= Edward Chicken =

English poet

 Edward Chicken (1698–1746) was a Northumberland born teacher, poet and Parish Clerk. One of his poems was "The Collier’s Wedding". He was one of the earliest of the Geordie poets and songsters.

== Life ==
Edward Chicken was born in 1698 in Newcastle upon Tyne.

Not much is known of his life except a few snippets, mainly from details from a Mr W Cail's publication of 1829.

He was the Parish clerk at St. John's Church, and lived at (or near) The White Cross, Newgate Street. Newcastle upon Tyne.

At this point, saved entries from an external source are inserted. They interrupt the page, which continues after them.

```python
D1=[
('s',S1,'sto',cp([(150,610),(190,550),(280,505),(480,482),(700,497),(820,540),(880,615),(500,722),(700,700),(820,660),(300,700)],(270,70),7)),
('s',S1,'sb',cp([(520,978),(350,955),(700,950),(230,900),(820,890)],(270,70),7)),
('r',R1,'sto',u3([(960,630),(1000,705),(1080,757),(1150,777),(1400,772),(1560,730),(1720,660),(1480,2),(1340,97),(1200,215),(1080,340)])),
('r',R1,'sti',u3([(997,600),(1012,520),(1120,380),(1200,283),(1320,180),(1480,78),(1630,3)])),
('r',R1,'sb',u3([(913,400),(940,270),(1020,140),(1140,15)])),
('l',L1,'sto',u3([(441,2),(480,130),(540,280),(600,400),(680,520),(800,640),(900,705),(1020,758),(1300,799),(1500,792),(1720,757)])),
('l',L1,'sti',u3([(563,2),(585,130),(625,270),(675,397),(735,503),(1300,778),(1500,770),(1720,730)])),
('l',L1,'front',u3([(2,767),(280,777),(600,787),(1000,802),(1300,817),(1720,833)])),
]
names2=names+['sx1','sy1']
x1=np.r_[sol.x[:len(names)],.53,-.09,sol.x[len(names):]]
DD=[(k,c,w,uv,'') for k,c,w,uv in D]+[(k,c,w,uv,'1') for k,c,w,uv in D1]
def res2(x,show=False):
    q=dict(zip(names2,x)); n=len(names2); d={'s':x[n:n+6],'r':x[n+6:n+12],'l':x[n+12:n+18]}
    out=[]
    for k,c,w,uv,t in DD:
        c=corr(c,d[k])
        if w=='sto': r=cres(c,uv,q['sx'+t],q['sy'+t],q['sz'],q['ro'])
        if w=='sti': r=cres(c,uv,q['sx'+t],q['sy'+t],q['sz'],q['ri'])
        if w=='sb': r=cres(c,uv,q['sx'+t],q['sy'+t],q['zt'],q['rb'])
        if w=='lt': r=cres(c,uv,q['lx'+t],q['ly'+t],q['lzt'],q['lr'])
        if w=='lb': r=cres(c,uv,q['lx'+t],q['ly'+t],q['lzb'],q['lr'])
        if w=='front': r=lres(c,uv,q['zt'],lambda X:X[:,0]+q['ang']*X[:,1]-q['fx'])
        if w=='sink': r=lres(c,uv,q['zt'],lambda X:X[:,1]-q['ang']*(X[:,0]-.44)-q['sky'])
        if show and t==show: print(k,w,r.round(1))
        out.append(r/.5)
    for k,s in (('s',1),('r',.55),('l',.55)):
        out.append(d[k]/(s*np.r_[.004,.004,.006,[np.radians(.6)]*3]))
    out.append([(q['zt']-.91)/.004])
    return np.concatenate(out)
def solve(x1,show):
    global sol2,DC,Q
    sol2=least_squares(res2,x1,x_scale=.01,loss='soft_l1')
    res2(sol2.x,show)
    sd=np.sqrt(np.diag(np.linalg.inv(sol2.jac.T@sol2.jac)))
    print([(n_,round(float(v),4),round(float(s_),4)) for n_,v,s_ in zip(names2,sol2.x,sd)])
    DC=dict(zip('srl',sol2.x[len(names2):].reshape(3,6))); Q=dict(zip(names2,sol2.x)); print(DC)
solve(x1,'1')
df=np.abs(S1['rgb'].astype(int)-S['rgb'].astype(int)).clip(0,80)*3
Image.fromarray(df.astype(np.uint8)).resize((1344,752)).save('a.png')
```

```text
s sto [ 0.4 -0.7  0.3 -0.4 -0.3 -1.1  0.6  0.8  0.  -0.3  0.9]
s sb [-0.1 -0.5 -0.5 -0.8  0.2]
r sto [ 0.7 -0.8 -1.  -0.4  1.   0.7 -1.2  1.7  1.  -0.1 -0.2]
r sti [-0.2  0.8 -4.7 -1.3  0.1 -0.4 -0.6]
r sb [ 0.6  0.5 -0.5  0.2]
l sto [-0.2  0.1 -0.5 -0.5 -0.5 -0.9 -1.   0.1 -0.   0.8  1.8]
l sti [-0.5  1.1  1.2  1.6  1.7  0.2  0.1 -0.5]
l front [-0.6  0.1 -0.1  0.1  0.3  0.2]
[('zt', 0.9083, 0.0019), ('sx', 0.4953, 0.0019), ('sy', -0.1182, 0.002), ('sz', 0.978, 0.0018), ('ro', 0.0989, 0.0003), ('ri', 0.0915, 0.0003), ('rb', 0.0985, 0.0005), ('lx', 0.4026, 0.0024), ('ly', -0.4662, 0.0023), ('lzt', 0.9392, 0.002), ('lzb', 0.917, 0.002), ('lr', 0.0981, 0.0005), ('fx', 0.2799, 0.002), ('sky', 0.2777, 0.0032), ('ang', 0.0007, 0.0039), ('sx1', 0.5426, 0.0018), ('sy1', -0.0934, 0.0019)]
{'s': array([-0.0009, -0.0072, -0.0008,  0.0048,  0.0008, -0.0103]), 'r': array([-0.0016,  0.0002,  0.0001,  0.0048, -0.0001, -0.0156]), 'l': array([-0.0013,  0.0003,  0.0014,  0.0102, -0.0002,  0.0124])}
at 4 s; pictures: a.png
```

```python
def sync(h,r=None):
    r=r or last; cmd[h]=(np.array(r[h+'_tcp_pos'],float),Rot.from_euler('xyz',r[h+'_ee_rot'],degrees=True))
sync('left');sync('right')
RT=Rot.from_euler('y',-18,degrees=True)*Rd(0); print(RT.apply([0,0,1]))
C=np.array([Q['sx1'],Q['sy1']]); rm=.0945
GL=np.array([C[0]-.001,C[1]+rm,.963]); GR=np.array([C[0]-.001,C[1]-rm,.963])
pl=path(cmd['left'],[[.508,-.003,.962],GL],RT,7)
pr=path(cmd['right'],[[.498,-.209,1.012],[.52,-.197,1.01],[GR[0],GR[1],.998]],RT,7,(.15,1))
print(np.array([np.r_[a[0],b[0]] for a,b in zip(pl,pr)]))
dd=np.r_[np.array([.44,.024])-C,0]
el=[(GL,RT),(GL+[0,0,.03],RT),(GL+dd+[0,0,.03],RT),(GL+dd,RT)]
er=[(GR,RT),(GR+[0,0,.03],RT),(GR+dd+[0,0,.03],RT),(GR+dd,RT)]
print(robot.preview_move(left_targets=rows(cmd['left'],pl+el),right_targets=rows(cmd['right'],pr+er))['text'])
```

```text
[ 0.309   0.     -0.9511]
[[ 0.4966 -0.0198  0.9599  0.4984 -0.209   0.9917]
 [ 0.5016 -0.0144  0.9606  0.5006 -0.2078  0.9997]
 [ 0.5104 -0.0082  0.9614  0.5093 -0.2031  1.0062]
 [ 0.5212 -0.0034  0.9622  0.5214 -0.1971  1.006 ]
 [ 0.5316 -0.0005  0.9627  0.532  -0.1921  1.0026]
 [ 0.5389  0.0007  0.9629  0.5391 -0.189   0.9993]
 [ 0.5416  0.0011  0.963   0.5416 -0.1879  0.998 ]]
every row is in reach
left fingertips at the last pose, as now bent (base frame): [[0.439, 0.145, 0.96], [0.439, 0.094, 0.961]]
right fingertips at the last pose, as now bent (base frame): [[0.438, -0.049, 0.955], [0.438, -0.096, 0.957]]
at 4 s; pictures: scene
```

By profession he was a teacher.

On 6 February 1719, Chicken married Ann Jordan of Newcastle (d. 1768). Together they had four children: Edward (b. 1721), Catherine (1723-1759), George (b. 1726) who died in infancy, and Eleanor (1728-1810).

Edward Chicken died on 2 January 1746 in Newcastle, and was buried at St. John's Churchyard where a tombstone was erected in his name.

== Works ==
He was the author of "The Collier's Wedding" written in 1729 and gives a somewhat idyllic view of life in Benwell and Elswick, which were two of the many local pits, at the start of the 18th century.

The original manuscript has long since disappeared but a copy, with the colophon: "the foregoing Copied by me this 16 Dec. 1819 from a Manuscript in the Author's hand writing belonging to Mr [blank] of Edinbro'"; the "me" in the statement being a "Mr W Cail of Newcastle".

An edition was published by Mr Cail c 1829, this version being in plain English, and not in dialect.

This original transcript was sold by auction in November 2011 for over £1,000.

NOTE – A William Cail was practicing as a solicitor in Newcastle c1829, but it is not known if this was the same person.